Humor and Satire– Shmatire!

Tag Archives: MacGyver

I think I might be slowly coming around to MacGyver.  Don’t tell Brian I said this, but I may have misjudged the man.  Last night we watched several episodes back-to-back, and by the end of the third one, when MacGyver and his lady friend of the hour parachuted out of a plane inside a sports car with a trunk full of stolen diamonds, I must admit, I was grudgingly impressed.  I am also impressed that Microsoft Word’s dictionary corrected my spelling of the word ‘MacGyver’.  Not just anyone gets into the Microsoft Word dictionary, my friends.

Don’t get me wrong here– the road to my heart is all not that easy; it takes more than a roll of duct tape and a bag of kettle corn to win me over (although it didn’t in college).  I was extremely skeptical during the first episode or so.  The synthesized music, the high-waisted jeans and off-the-shoulder shirts of the ’80s, MacGyver’s suspiciously mullet-like hair-all of these things added to my discomfort and my certainty that I was not going to watch more than an episode or two.  Brian would be just fine watching the remaining 39 episodes of season one by himself, I thought.  But gradually, I began to relax.  I stopped snickering every time a female character fawningly repeated MacGyver’s name to him over and over again.  “Oh, MacGyver!  You’re so reckless.  That’s just like you, isn’t it MacGyver?  What am I going to MacGyver with you, MacGyver?”

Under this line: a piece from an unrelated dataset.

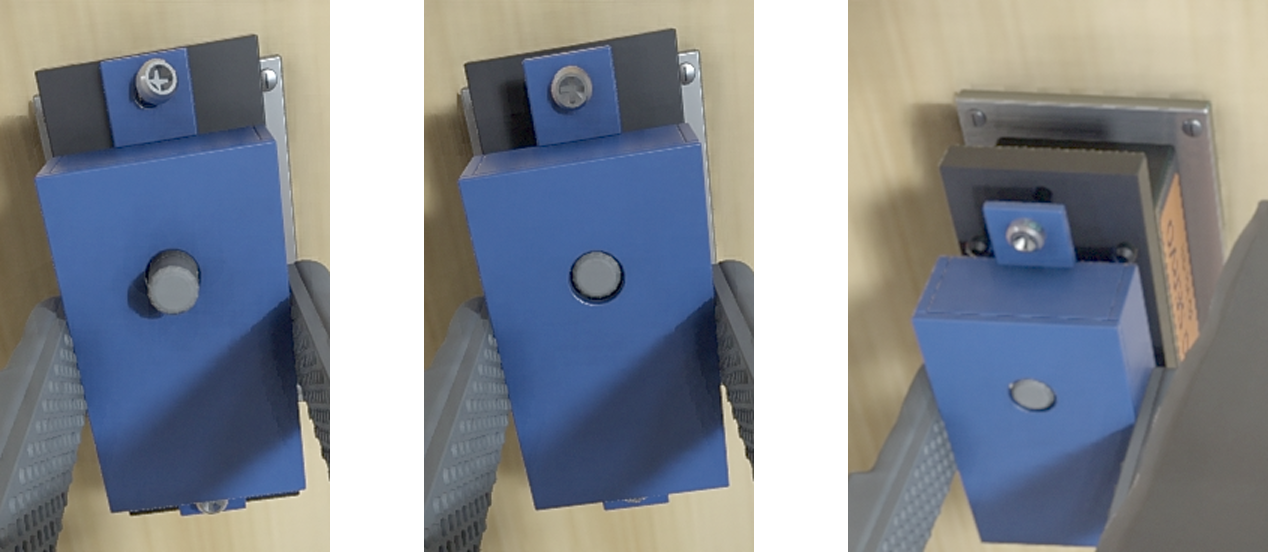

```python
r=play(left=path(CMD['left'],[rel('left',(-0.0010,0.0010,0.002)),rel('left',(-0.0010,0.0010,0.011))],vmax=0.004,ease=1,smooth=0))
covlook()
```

After a few of snide remarks about the unlikelihood of MacGyver’s jury-rigged contraptions actually working, I decided to shut up and enjoy myself.  After all, no one likes the killjoy who says things like, ‘He better hope there’s no wind, or that candle is going to blow out before it burns through her purse-strap and sets off those fireworks as a diversion.’  Likewise the wet blanket who sneers, ‘Can you really deflect a laser beam with plastic tubing?’ or ‘Those guys are two dunes away with automatic weapons, they can’t hit a frickin’ air balloon?’  That person is no fun.  No one wants to watch MacGyver with them.

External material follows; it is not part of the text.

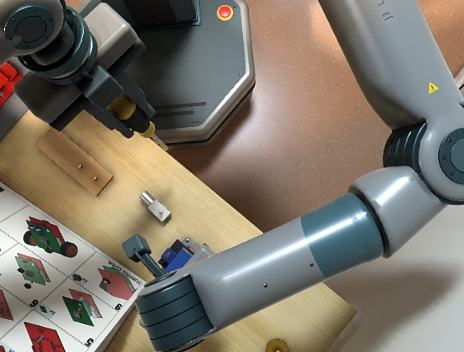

Of particular enjoyment to me was the refreshing lack of violence.  I am what my mother would call ‘a delicate flower’– too faint-hearted for the gruesome scenes in most modern movies and television shows.  Is it just me, or did there used to be less grisly stuff on basic cable?  Now there is a CSI for every major city, and it is safe to assume that one of the actors in the first five minutes of any crime show is about to be shot, strangled or thrown off a roof.  In contrast, during episode two, MacGyver and a plucky female journalist were discovered taking undercover pictures of a secret Central American terrorist organization.  I figured they were about to be beaten to a pulp, or at the very least threatened with electrocution; instead they got yelled at.  And the journalist’s camera film got exposed.  But that was it!  And then MacGyver and plucky journalist foiled their captors and disappeared into the jungle to spend the night together in a tent he rigged out of underbrush, but you know they only went to second base, because he is a gentleman.

Speaking of which, MacGyver also managed to earn high marks with me for his undisguised surprise each time the female lead in the episode threw herself at him.  It happens in nearly every episode– and yet, each time, he appears unabashedly delighted that he’s actually going to get some.  I like that in a man!  Maybe I’m just weird.

I think my favorite part about the experience, though, was watching this show with Brian and realizing that this MacGyver was a big part of what made him want to study engineering.  I imagine this was the case for a lot of children of the 1980s.  It was exciting, feeling as though I were watching history in the making; that every jury-rigged explosion or home-made periscope was at one time encouraging young viewers to love science.  Probably also mullets, but fortunately the science part had the most staying-power.